Slovenia has been given the green light by the European Commission to distribute seven million euros ($7.7 million) to airlines in the form of incentive grants that are aimed at stimulating the recovery of air traffic. The country’s aviation sector remains one of Europe’s worst affected by the pandemic.
Aviation in Slovenia is doing very poorly
Aviation in Slovenia experienced a double whammy in the last three years. First, its flag carrier, Adria Airways, went bankrupt in late 2019. Despite this bankruptcy becoming an inevitable outcome about three months before it actually happened, Slovenia’s Government did not put into place any mechanism to safeguard the country’s aviation sector.
Then, the pandemic hit just several months later. As a result, foreign airlines did not replace almost any capacity previously offered by Adria Airways.

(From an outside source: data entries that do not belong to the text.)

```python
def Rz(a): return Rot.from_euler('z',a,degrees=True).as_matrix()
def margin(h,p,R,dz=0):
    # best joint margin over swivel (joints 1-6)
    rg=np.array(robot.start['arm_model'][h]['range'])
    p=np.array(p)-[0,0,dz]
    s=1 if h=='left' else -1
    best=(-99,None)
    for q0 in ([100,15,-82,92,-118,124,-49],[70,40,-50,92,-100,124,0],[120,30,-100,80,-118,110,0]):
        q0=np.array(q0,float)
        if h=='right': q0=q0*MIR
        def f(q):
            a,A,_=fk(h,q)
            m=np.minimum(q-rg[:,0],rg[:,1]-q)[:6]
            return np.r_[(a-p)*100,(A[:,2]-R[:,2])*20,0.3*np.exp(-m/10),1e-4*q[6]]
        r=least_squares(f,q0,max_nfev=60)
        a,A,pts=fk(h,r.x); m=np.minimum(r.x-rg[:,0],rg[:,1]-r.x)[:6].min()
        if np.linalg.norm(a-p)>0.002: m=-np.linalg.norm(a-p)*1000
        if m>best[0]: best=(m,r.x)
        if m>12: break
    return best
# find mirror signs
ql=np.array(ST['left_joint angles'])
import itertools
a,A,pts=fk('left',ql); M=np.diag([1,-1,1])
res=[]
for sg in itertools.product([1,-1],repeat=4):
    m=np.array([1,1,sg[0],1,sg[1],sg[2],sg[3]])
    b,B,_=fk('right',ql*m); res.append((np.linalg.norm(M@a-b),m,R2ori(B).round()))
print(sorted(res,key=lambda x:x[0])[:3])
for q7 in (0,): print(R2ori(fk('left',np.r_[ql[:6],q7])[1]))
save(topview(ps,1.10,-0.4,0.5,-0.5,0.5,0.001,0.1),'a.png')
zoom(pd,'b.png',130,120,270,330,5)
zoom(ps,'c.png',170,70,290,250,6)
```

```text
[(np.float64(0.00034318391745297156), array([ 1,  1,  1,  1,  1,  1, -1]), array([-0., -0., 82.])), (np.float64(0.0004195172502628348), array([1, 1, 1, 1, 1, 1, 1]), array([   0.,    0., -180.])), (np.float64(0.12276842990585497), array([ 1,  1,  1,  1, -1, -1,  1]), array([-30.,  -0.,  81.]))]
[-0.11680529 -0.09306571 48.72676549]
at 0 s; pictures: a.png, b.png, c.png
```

Ljubljana Airport’s traffic remains a mere fraction of its pre-2020 levels.
Since Adria Airways’ bankruptcy, the Slovenian Government has toyed with the idea of setting up a new national airline continuously. However, the Government remains uncommitted to the idea because there is no strong political appetite in Slovenia to set up Adria Airways number 2.
The demise of Adria Airways has left Slovenian air connectivity in dire straits. Photo: Getty Images
Another tender to the rescue
To resolve this problem, the Government of Slovenia has proposed yet another tender for existing and potential airlines to apply for. However, only seven million euros ($7.7 million) are up for grabs, so it remains unclear what the Government is trying to achieve. This is the total budget for all airlines.
The explicit purpose of the tender is to ensure that the existing basic network of links between Slovenia and European hubs is maintained and that more destinations in Europe and the rest of the world are added. The Slovenian Government will distribute the money to the airlines that apply following a specific method. This will likely see the money divided up between at least six airlines, and the maximum amount that any single airline can get is 2.5 million euros ($2.7 million).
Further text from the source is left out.